Jeder Mensch wird seine eigene Antwort suchen müssen. Sie kann nur in der Orientierung auf oberste Werte gefunden werden. Weil wir als einzelne nicht leben können, sondern vielmehr auf Gemeinschaft, auf Gesellschaft mit vielen anderen angewiesen sind, kann die Antwort nur im Bewußtsein jener Werte gegeben werden, auf denen Gemeinschaft beruht und auf die unser Staat gegründet ist.

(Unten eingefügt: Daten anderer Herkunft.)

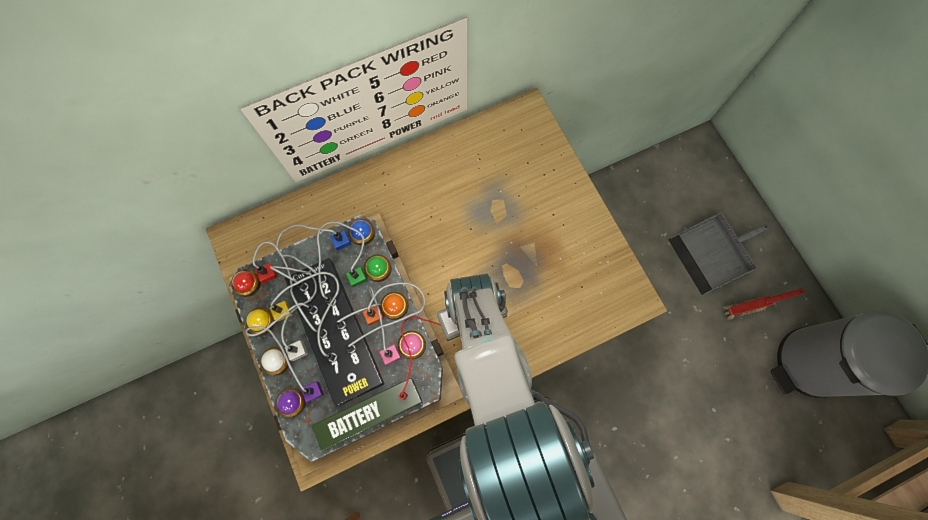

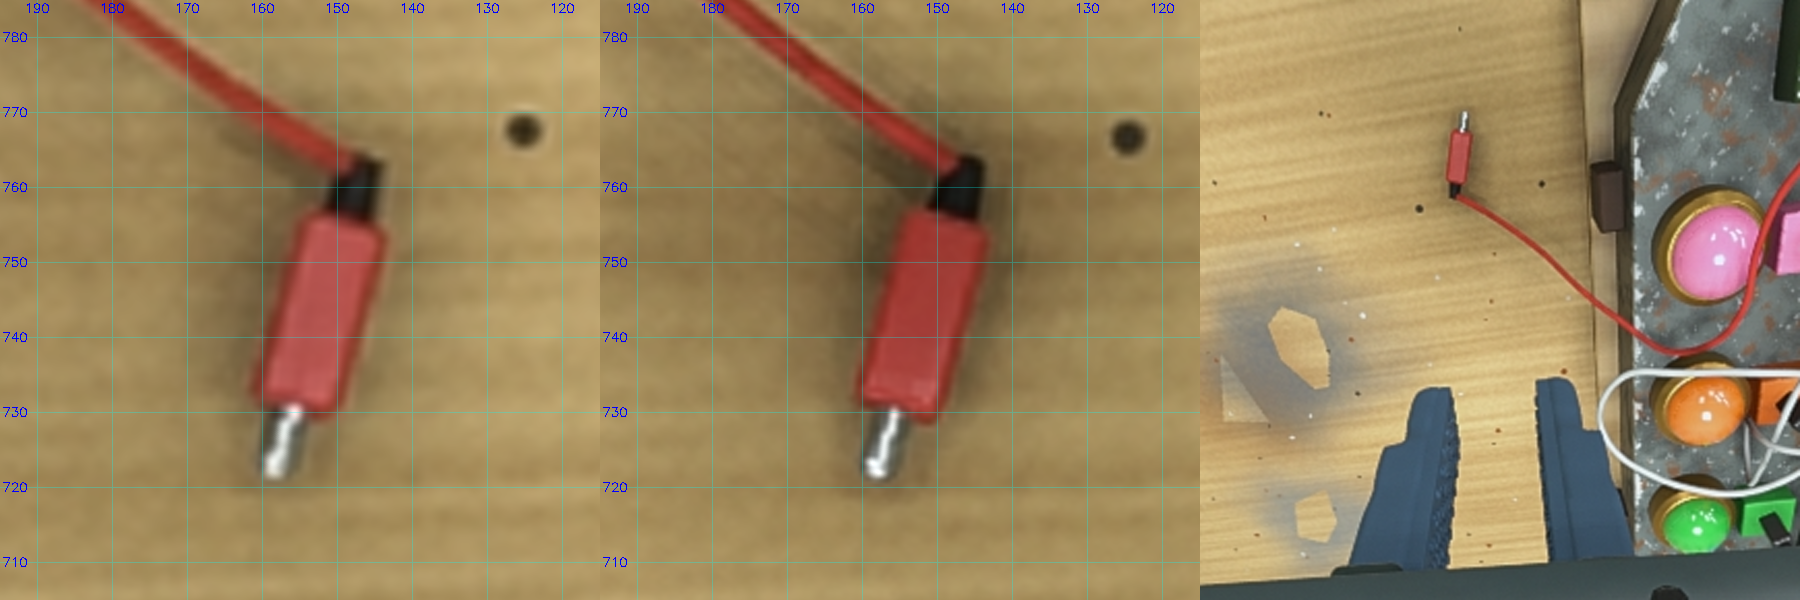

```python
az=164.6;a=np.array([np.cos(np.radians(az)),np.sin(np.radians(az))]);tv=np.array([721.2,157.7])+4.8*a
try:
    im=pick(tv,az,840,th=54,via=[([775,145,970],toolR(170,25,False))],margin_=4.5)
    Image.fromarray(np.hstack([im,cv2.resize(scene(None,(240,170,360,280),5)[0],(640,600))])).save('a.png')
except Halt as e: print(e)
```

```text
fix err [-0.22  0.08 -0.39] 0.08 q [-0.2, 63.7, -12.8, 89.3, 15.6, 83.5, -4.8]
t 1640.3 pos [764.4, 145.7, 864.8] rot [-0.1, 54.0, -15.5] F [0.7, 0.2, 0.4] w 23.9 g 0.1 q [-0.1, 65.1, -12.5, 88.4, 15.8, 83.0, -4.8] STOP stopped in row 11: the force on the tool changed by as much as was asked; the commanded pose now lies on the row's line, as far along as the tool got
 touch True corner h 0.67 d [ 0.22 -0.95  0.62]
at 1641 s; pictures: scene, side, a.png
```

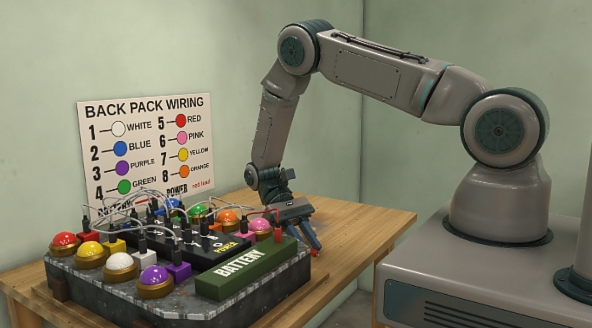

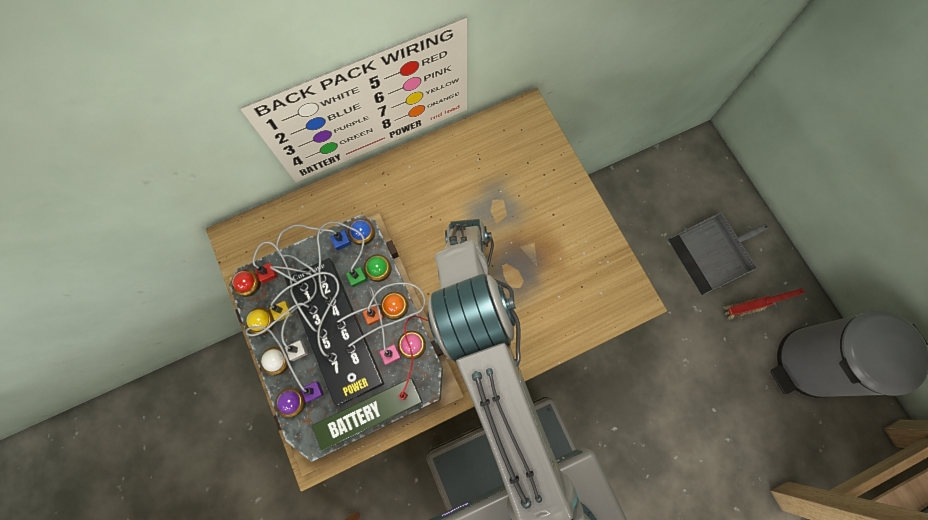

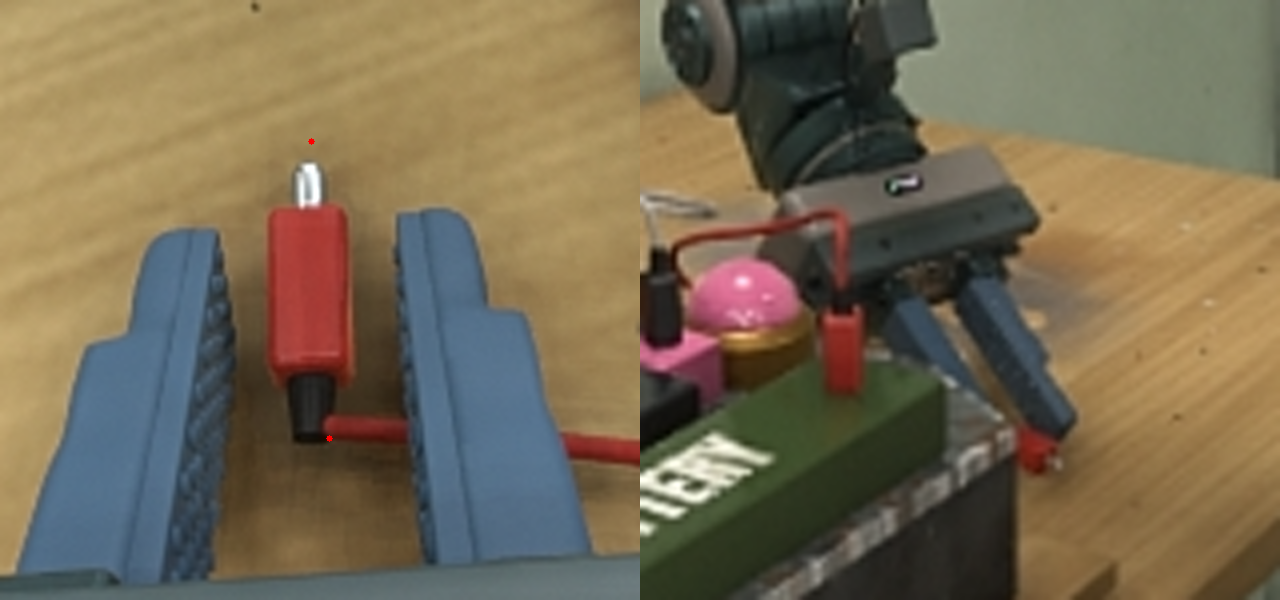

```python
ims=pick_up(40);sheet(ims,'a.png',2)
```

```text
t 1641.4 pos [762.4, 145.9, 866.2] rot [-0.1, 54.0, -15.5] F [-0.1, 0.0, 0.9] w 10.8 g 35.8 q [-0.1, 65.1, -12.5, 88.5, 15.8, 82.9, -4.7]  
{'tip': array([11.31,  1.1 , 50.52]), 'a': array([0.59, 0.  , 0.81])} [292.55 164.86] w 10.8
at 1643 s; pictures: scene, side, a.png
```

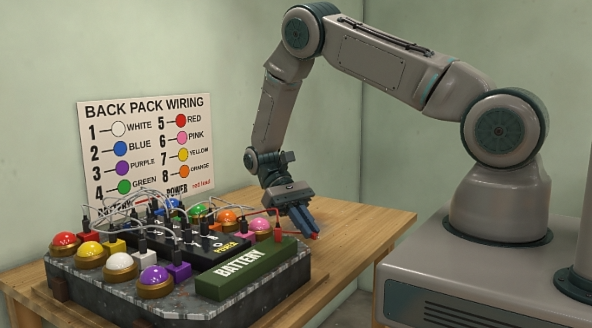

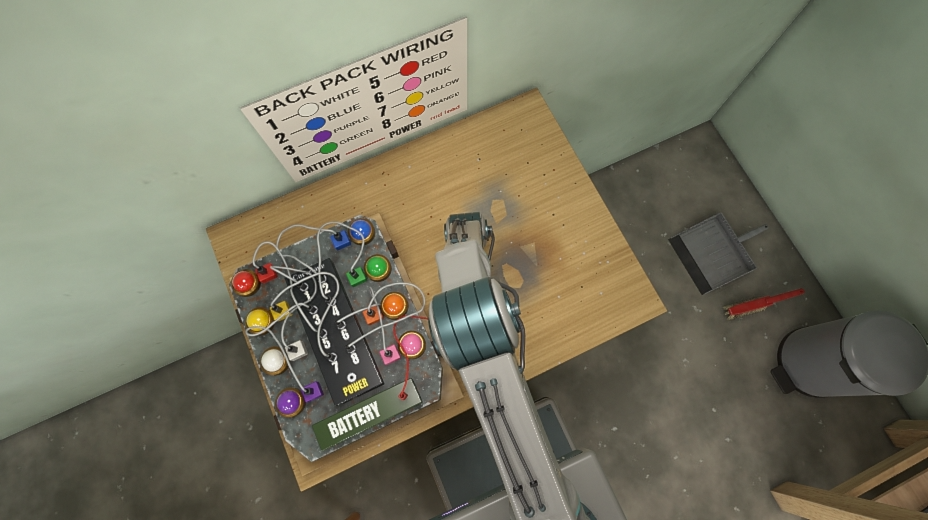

Die befreiende Tat in Somalia entspringt den bewußt erlebten Grundwerten der Freiheit und der Solidarität. Es wurde hier ein Beispiel für die Bedeutung unserer Grundwerte gegeben. Es wurde Orientierung gegeben,. Es ist falsch, nur danach zu trachten, was ein einzelner oder eine Gruppe von der Gemeinschaft, von der Gesellschaft oder vom Staat empfangen oder sich verschaffen könnte. Es ist vielmehr notwendig, daß wir alle uns selbst fragen, was wir der Gemeinschaft zu geben haben und wie wir ihr dienen können.
Im Mogadischu wurde zugleich ein Zeichen für die Zusammenarbeit unter den Völkern und Staaten der Welt und für die gemeinsame Überwindung der Geißel des internationalen, lebensverachtenden, gemeinschaftszerstörenden Terrorismus gesetzt.
Wir haben in den schweren Stunden, in denen wir die drückende Last der Entscheidungen trugen, nicht allein gestanden. Tief eingeprägt hat sich uns die Bereitschaft von Regierungen im Nahen Osten und auf dem afrikanischen Kontinent, sich gemeinsam mit uns um die Befreiung der Menschen aus ihrem Leiden zu bemühen. Der besondere Dank der Bundesregierung, unseres ganzen Volks und - ich bin sicher - aller Menschen auf der Welt, welche den Terrorismus ablehnen, gilt dem Staatspräsidenten von Somalia, Siad Barre, und seiner Regierung.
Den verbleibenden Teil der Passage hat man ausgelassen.